Don’t Rock the Boat… Too Much
The Spurs enter their annual rodeo road trip with a disappointing loss in what has been a frustratingly inconsistent season. While the Spurs have been okay, the moves made this summer were done with grander plans in mind than okay.
Today and tomorrow each writer here at 48MoH will play devil’s advocate for one of four positions regarding the Spurs and this trade season: making no move, a minor roster tweak, a huge trade or focusing on the future.
There is a standard of excellence unlike any other with the San Antonio Spurs. Fans not only expect wins, but flawless basketball.
At this point in this season, the wins have come at a slower pace than normal and the flawless basketball that made basketball purists smile has come once in a blue moon for San Antonio.
And yet, here the Spurs stand. They are fifth in the competitive Western Conference and two and a half games back of the top spot in the Southwest Division. Another 50 win season is not out of the question, but this week’s Rodeo Road Trip kicks off what could be the Bataan Death March of second half schedules.

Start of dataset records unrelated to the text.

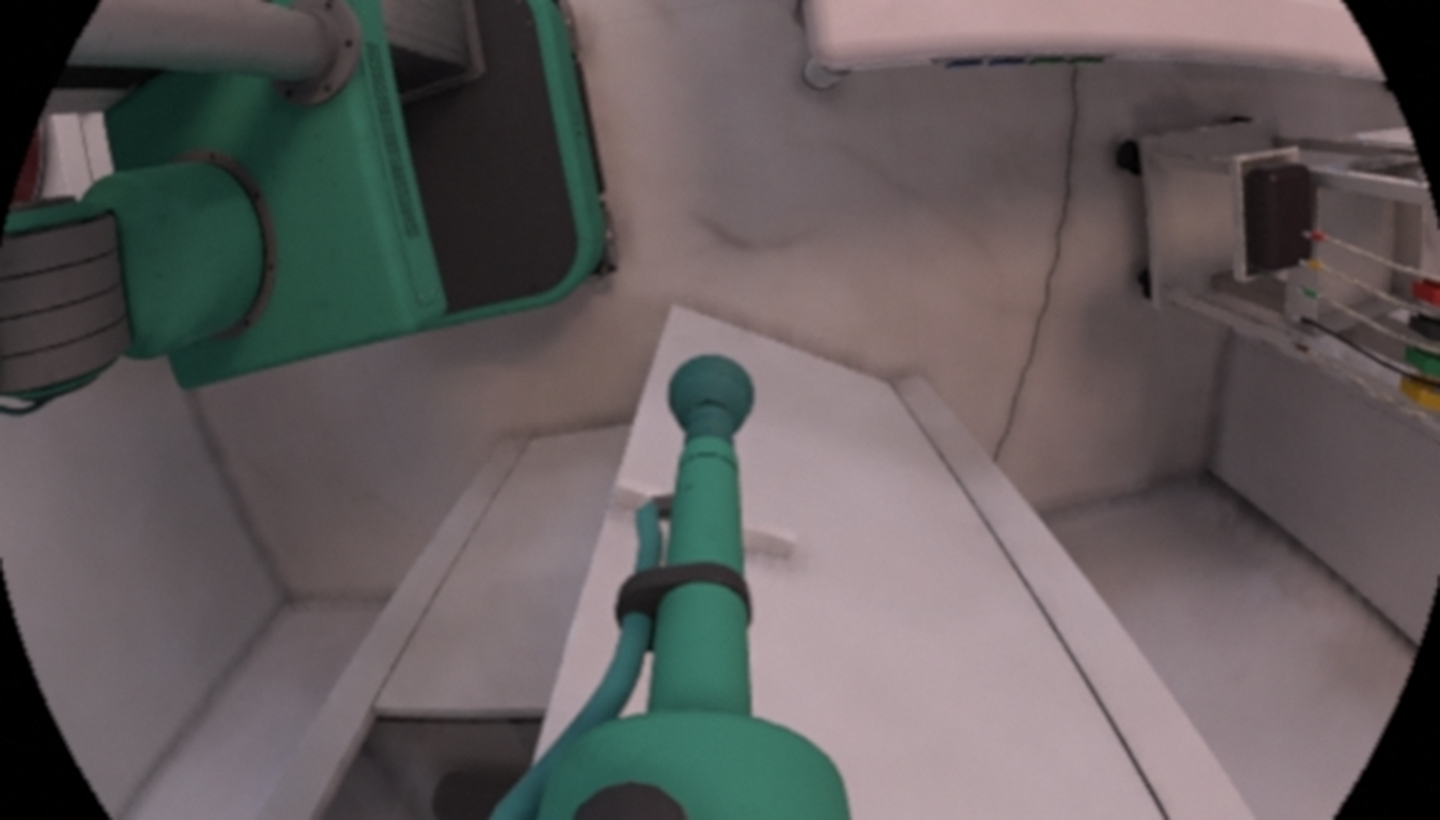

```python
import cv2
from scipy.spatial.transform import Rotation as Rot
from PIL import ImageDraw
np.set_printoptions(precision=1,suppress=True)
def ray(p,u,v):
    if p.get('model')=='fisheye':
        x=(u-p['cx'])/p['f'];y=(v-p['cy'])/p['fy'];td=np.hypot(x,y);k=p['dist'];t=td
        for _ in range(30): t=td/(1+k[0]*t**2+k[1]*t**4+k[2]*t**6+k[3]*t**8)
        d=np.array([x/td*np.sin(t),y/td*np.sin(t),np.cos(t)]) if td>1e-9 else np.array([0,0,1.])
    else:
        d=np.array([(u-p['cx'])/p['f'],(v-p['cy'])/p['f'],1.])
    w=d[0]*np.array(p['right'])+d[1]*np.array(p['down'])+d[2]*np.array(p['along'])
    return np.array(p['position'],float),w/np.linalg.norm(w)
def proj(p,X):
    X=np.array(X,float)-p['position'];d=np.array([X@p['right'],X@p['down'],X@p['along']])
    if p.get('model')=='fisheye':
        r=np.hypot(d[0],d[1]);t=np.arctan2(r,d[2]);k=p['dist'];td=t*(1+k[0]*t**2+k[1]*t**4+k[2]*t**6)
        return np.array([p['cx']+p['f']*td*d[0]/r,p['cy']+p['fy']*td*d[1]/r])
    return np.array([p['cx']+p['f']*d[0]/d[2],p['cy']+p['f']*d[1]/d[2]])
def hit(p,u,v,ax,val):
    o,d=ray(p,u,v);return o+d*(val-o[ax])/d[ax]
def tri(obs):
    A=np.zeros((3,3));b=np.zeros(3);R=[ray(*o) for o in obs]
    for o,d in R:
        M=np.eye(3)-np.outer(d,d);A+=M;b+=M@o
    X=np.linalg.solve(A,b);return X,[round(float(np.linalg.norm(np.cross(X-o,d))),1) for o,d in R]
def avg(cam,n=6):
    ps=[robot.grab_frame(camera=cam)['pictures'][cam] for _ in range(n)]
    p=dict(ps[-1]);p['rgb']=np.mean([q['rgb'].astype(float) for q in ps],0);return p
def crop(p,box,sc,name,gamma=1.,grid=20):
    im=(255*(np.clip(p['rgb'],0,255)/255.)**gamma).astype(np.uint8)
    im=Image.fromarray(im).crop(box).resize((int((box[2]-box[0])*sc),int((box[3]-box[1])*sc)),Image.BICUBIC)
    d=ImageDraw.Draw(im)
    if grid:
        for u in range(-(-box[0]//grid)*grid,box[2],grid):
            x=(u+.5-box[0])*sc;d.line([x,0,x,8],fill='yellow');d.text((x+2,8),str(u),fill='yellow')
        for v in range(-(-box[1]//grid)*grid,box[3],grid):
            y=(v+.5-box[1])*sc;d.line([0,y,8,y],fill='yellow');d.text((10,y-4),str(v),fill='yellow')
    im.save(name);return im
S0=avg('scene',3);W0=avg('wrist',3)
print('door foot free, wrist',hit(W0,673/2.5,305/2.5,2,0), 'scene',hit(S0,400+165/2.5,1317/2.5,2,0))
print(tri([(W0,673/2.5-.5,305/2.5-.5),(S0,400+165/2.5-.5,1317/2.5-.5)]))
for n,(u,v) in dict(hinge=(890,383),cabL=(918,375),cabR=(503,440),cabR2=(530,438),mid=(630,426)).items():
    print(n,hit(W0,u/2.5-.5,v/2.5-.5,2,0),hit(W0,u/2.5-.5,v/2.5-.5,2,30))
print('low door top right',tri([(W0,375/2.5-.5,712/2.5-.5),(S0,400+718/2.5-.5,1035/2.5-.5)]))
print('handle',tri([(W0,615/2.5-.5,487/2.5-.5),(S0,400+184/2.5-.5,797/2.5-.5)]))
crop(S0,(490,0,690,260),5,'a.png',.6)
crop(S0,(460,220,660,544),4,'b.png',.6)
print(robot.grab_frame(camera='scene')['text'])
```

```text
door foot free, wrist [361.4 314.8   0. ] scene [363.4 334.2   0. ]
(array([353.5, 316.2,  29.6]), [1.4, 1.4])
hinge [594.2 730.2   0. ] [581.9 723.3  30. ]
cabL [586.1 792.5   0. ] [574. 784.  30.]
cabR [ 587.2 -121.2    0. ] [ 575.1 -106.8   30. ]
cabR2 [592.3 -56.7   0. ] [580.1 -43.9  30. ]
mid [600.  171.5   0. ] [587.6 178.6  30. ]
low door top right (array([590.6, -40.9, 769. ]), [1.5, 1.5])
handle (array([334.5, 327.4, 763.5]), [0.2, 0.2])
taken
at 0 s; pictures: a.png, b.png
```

This year’s team shows flashes of why analysts and experts viewed them as one of the few title contenders coming into this season. San Antonio’s class was evident in the first half of their win over the Atlanta Hawks on Wednesday night. Unfortunately, those flashes have come few and far between this year.
But the flashes are there, and it’s for this reason that the Spurs are not in need of any drastic changes leading up to the February trade deadline.
“We played really well before we struggled a little bit. There’s going to be ups and downs, smiles and frowns,” Richard Jefferson said after San Antonio’s win over the Memphis Grizzlies on Friday night. “There’s going to be a lot of things that go on throughout the course of the season.”
The Spurs possess a roster with skill in every area. One of the strengths of the San Antonio Spurs over the last several years has been their ability to play at a high level in every type of game. They can control tempo in a fast-paced game with the Phoenix Suns and grind out possessions against a defensive team like the Boston Celtics.
This year’s Spurs have a similar ability, they simply haven’t replicated the same consistency as Spurs teams of past years. The Spurs still lack the “corporate knowledge” that was damn near instinct for former Spurs teams. Doing too much to shakeup the current roster could undermine the progress this year’s team has made.
“When we were struggling we weren’t shooting the ball particularly well, but we weren’t getting blown out,” Jefferson said. “We were in every single game, but it was just coming down to one or two shots here and there that we weren’t making.”
But things are starting to come together. Matt Bonner recently returned to the lineup and got rid of the leather splint/Nintendo Power Glove on his shooting hand. Michael Finley was on the active roster for the first time in a while on Friday night. And Manu Ginobili is showing some resemblance to the players that was one of the most feared players in the world just a couple of seasons ago.
Tony Parker recently went down with an ankle injury and has been hampered by plantar fasciitis, however he still shows an innate ability to get to the rim when playing.
Assuming Tim Duncan doesn’t encounter the same second half knee troubles he faced last year and DeJuan Blair’s lack of ACLs don’t become a problem over an 82 game season, this year’s San Antonio Spurs team will be a formidable one come playoff time.
What the Spurs are missing is a player to fill the Bruce Bowen role. Not necessarily a shut-down defender as good as Bowen was, but a defense-first player who can knock down 3-pointers and not take much off the table offensively. Early in the season, it looked like Keith Bogans could fill that void, but his playing time has been limited as of late. George Hill shows a knack for defense, however he has a tendency to get into foul trouble when marking the opposing team’s best perimeter scorer.
The Western Conference is close. Even the defending champion Los Angeles Lakers have looked vulnerable at times, and more injury-prone than the Spurs. San Antonio is getting closer to the form that fans and analysts expected of them after their summer moves. The roster’s grasp on the system is developing and becoming second nature to those players who were tasked with learning a different team framework.
The front office needs to add one more ingredient to complete the full, title-contending dish. However, doing too much to shake up the recipe, or not enough, could leave Spurs fans with bland dish worthy of an early playoff exit.